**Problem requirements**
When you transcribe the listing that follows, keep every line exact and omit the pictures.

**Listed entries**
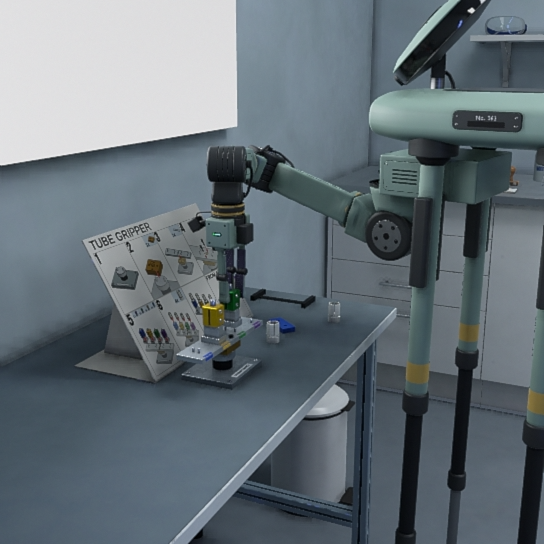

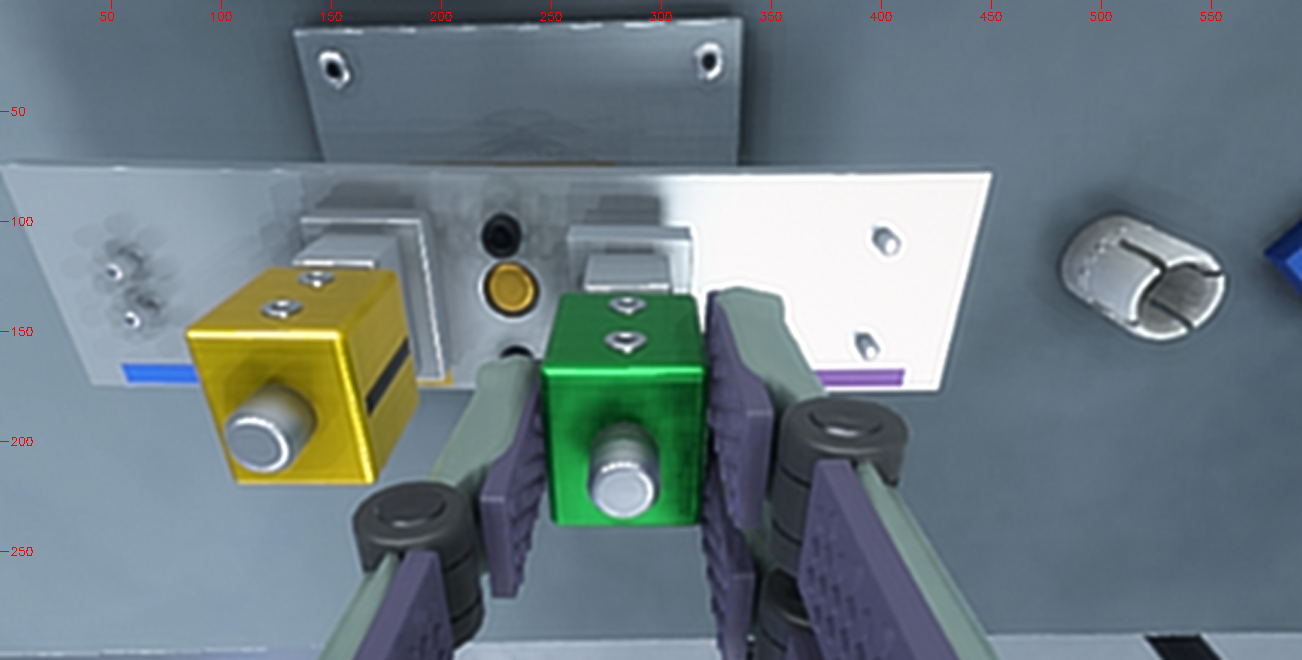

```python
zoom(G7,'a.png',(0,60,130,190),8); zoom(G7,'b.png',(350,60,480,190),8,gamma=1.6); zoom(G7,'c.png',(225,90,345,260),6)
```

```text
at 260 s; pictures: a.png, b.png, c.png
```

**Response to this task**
```python
zoom(G7,'a.png',(0,60,130,190),8); zoom(G7,'b.png',(350,60,480,190),8,gamma=1.6); zoom(G7,'c.png',(225,90,345,260),6)
```

```text
at 260 s; pictures: a.png, b.png, c.png
```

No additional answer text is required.